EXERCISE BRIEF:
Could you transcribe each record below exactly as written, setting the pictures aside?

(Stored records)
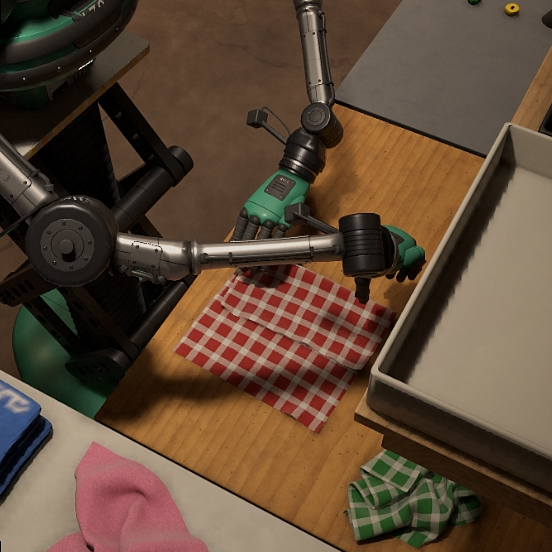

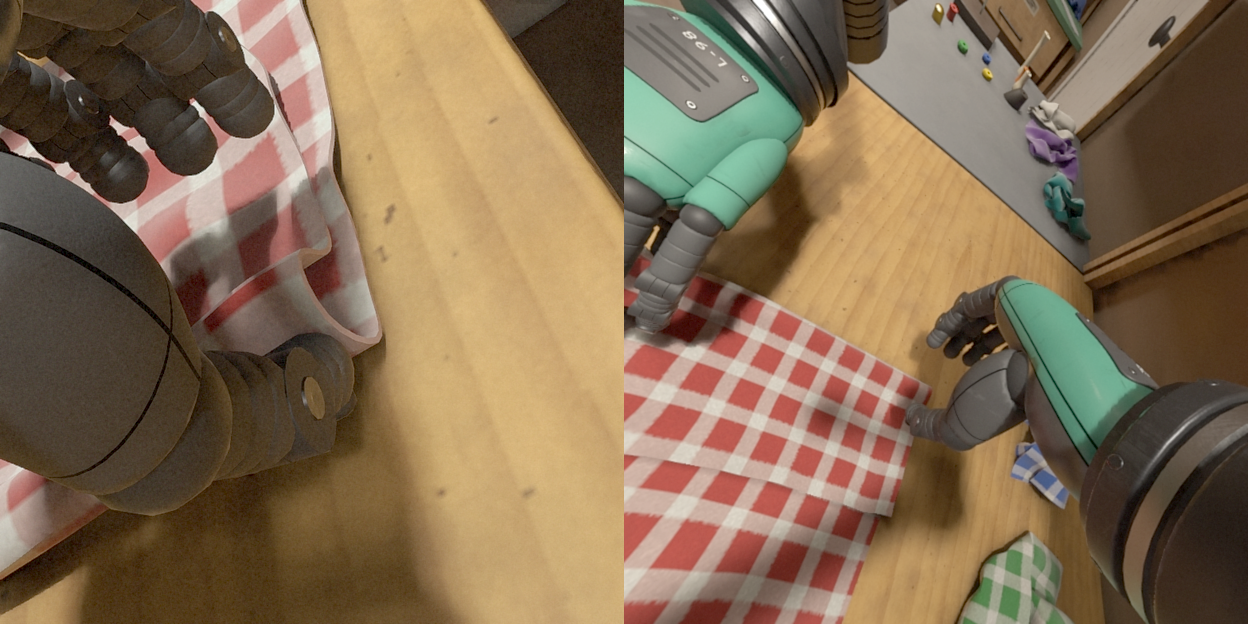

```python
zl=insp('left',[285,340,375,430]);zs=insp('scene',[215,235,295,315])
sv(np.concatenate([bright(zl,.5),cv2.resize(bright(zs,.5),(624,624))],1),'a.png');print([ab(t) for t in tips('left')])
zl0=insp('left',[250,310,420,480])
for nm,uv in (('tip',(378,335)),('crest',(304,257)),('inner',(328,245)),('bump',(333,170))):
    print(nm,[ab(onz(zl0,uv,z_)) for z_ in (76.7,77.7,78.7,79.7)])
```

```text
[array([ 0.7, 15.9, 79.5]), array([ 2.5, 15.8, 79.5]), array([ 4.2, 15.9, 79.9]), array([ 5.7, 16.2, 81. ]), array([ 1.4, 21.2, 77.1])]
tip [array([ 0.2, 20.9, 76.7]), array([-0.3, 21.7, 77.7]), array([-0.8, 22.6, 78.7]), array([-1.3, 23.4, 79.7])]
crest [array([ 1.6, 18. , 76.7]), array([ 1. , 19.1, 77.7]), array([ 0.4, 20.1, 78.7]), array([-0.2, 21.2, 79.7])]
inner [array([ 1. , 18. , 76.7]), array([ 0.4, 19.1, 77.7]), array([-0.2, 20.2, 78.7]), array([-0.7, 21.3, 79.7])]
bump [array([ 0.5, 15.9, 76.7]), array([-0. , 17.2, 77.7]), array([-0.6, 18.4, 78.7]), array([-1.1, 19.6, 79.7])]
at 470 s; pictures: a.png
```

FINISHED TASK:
```python
zl=insp('left',[285,340,375,430]);zs=insp('scene',[215,235,295,315])
sv(np.concatenate([bright(zl,.5),cv2.resize(bright(zs,.5),(624,624))],1),'a.png');print([ab(t) for t in tips('left')])
zl0=insp('left',[250,310,420,480])
for nm,uv in (('tip',(378,335)),('crest',(304,257)),('inner',(328,245)),('bump',(333,170))):
    print(nm,[ab(onz(zl0,uv,z_)) for z_ in (76.7,77.7,78.7,79.7)])
```

```text
[array([ 0.7, 15.9, 79.5]), array([ 2.5, 15.8, 79.5]), array([ 4.2, 15.9, 79.9]), array([ 5.7, 16.2, 81. ]), array([ 1.4, 21.2, 77.1])]
tip [array([ 0.2, 20.9, 76.7]), array([-0.3, 21.7, 77.7]), array([-0.8, 22.6, 78.7]), array([-1.3, 23.4, 79.7])]
crest [array([ 1.6, 18. , 76.7]), array([ 1. , 19.1, 77.7]), array([ 0.4, 20.1, 78.7]), array([-0.2, 21.2, 79.7])]
inner [array([ 1. , 18. , 76.7]), array([ 0.4, 19.1, 77.7]), array([-0.2, 20.2, 78.7]), array([-0.7, 21.3, 79.7])]
bump [array([ 0.5, 15.9, 76.7]), array([-0. , 17.2, 77.7]), array([-0.6, 18.4, 78.7]), array([-1.1, 19.6, 79.7])]
at 470 s; pictures: a.png
```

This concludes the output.